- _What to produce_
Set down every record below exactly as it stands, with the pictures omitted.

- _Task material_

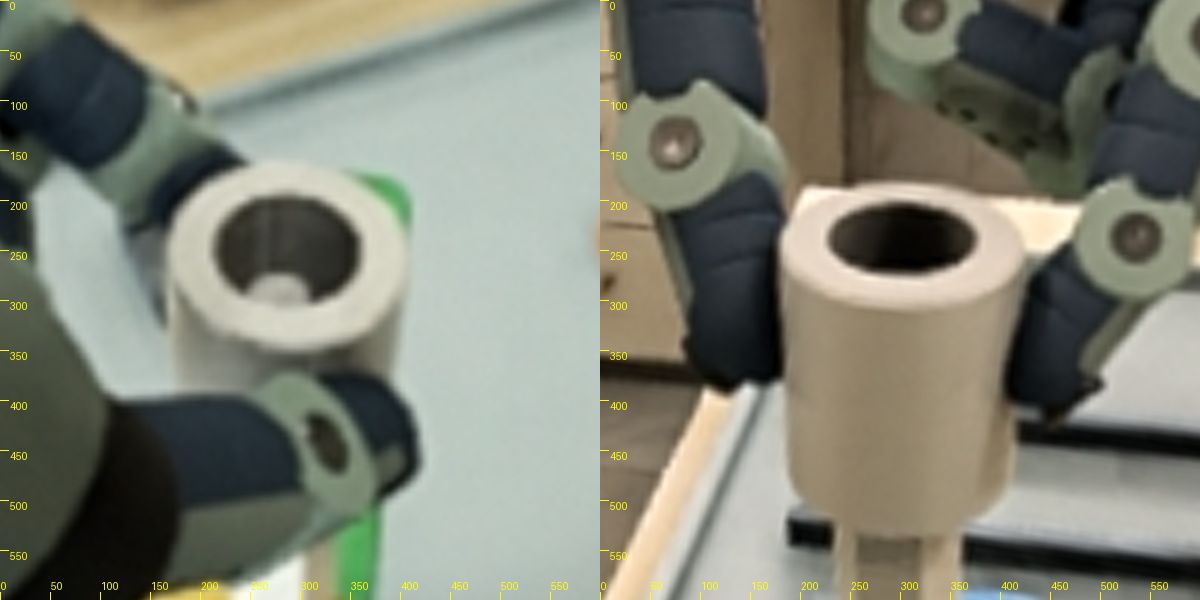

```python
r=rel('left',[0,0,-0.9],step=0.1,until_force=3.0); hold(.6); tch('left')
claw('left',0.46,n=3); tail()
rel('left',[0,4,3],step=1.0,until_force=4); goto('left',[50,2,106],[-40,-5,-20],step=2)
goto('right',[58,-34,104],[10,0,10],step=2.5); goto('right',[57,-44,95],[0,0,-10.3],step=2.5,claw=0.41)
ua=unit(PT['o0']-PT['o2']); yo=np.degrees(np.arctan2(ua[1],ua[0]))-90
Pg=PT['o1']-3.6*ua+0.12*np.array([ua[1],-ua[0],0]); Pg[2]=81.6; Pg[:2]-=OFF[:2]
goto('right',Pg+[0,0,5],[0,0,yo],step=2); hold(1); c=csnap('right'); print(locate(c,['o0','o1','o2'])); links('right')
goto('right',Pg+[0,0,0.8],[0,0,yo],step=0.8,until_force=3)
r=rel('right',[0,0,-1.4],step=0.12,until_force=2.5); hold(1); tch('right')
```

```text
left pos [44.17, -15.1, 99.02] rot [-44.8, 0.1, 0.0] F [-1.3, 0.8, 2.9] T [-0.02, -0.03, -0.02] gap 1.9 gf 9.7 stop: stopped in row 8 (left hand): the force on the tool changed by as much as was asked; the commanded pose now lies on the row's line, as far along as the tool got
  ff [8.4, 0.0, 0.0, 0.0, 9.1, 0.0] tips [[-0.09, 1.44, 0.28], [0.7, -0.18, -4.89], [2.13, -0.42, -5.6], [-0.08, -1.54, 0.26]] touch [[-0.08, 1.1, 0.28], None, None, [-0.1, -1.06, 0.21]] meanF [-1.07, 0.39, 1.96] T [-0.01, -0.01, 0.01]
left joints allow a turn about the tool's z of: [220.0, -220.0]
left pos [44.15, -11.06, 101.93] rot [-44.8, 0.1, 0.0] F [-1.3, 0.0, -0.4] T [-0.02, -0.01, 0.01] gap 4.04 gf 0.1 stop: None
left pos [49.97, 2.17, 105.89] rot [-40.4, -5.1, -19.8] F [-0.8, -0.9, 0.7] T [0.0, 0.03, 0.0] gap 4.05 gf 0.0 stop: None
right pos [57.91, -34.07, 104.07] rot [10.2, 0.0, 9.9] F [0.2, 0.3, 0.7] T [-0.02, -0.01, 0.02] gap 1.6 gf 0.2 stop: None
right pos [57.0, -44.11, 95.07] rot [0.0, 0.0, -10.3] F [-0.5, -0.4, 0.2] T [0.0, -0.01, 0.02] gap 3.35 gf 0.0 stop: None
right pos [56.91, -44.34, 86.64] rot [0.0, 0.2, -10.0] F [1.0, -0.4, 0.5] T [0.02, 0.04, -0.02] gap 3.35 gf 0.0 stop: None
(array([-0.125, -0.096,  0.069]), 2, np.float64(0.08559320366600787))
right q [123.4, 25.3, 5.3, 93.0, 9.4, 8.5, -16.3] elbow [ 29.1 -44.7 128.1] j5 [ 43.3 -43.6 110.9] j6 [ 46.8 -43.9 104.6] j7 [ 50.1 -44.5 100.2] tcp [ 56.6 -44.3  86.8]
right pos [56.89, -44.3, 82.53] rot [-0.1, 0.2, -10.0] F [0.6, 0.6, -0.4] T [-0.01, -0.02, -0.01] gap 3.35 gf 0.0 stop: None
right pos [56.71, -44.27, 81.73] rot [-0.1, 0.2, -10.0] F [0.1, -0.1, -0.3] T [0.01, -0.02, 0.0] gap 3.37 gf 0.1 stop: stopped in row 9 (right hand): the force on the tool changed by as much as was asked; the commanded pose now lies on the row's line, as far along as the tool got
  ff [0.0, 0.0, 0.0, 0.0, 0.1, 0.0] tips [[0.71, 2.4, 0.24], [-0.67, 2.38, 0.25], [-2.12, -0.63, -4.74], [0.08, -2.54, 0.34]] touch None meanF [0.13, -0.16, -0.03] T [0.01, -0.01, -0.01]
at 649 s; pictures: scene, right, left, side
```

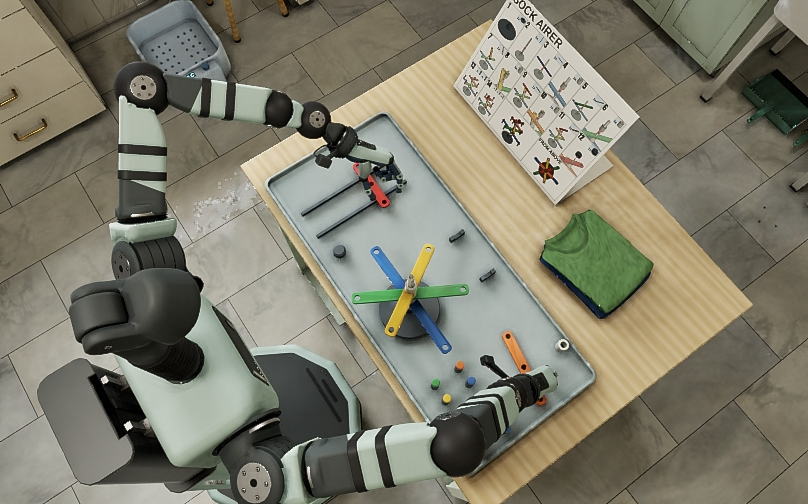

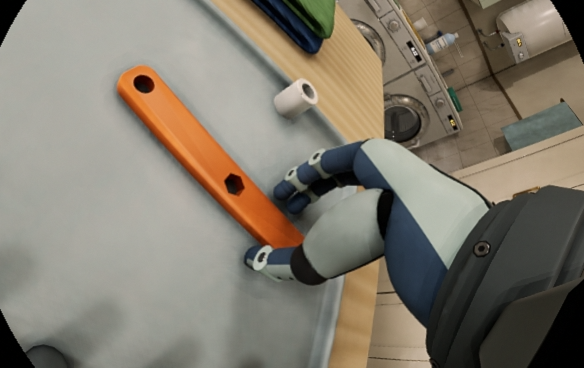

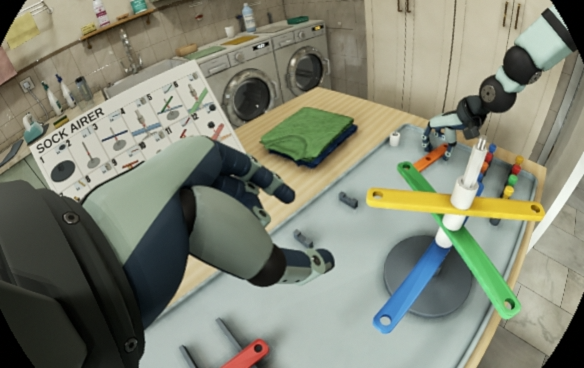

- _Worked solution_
```python
r=rel('left',[0,0,-0.9],step=0.1,until_force=3.0); hold(.6); tch('left')
claw('left',0.46,n=3); tail()
rel('left',[0,4,3],step=1.0,until_force=4); goto('left',[50,2,106],[-40,-5,-20],step=2)
goto('right',[58,-34,104],[10,0,10],step=2.5); goto('right',[57,-44,95],[0,0,-10.3],step=2.5,claw=0.41)
ua=unit(PT['o0']-PT['o2']); yo=np.degrees(np.arctan2(ua[1],ua[0]))-90
Pg=PT['o1']-3.6*ua+0.12*np.array([ua[1],-ua[0],0]); Pg[2]=81.6; Pg[:2]-=OFF[:2]
goto('right',Pg+[0,0,5],[0,0,yo],step=2); hold(1); c=csnap('right'); print(locate(c,['o0','o1','o2'])); links('right')
goto('right',Pg+[0,0,0.8],[0,0,yo],step=0.8,until_force=3)
r=rel('right',[0,0,-1.4],step=0.12,until_force=2.5); hold(1); tch('right')
```

```text
left pos [44.17, -15.1, 99.02] rot [-44.8, 0.1, 0.0] F [-1.3, 0.8, 2.9] T [-0.02, -0.03, -0.02] gap 1.9 gf 9.7 stop: stopped in row 8 (left hand): the force on the tool changed by as much as was asked; the commanded pose now lies on the row's line, as far along as the tool got
  ff [8.4, 0.0, 0.0, 0.0, 9.1, 0.0] tips [[-0.09, 1.44, 0.28], [0.7, -0.18, -4.89], [2.13, -0.42, -5.6], [-0.08, -1.54, 0.26]] touch [[-0.08, 1.1, 0.28], None, None, [-0.1, -1.06, 0.21]] meanF [-1.07, 0.39, 1.96] T [-0.01, -0.01, 0.01]
left joints allow a turn about the tool's z of: [220.0, -220.0]
left pos [44.15, -11.06, 101.93] rot [-44.8, 0.1, 0.0] F [-1.3, 0.0, -0.4] T [-0.02, -0.01, 0.01] gap 4.04 gf 0.1 stop: None
left pos [49.97, 2.17, 105.89] rot [-40.4, -5.1, -19.8] F [-0.8, -0.9, 0.7] T [0.0, 0.03, 0.0] gap 4.05 gf 0.0 stop: None
right pos [57.91, -34.07, 104.07] rot [10.2, 0.0, 9.9] F [0.2, 0.3, 0.7] T [-0.02, -0.01, 0.02] gap 1.6 gf 0.2 stop: None
right pos [57.0, -44.11, 95.07] rot [0.0, 0.0, -10.3] F [-0.5, -0.4, 0.2] T [0.0, -0.01, 0.02] gap 3.35 gf 0.0 stop: None
right pos [56.91, -44.34, 86.64] rot [0.0, 0.2, -10.0] F [1.0, -0.4, 0.5] T [0.02, 0.04, -0.02] gap 3.35 gf 0.0 stop: None
(array([-0.125, -0.096,  0.069]), 2, np.float64(0.08559320366600787))
right q [123.4, 25.3, 5.3, 93.0, 9.4, 8.5, -16.3] elbow [ 29.1 -44.7 128.1] j5 [ 43.3 -43.6 110.9] j6 [ 46.8 -43.9 104.6] j7 [ 50.1 -44.5 100.2] tcp [ 56.6 -44.3  86.8]
right pos [56.89, -44.3, 82.53] rot [-0.1, 0.2, -10.0] F [0.6, 0.6, -0.4] T [-0.01, -0.02, -0.01] gap 3.35 gf 0.0 stop: None
right pos [56.71, -44.27, 81.73] rot [-0.1, 0.2, -10.0] F [0.1, -0.1, -0.3] T [0.01, -0.02, 0.0] gap 3.37 gf 0.1 stop: stopped in row 9 (right hand): the force on the tool changed by as much as was asked; the commanded pose now lies on the row's line, as far along as the tool got
  ff [0.0, 0.0, 0.0, 0.0, 0.1, 0.0] tips [[0.71, 2.4, 0.24], [-0.67, 2.38, 0.25], [-2.12, -0.63, -4.74], [0.08, -2.54, 0.34]] touch None meanF [0.13, -0.16, -0.03] T [0.01, -0.01, -0.01]
at 649 s; pictures: scene, right, left, side
```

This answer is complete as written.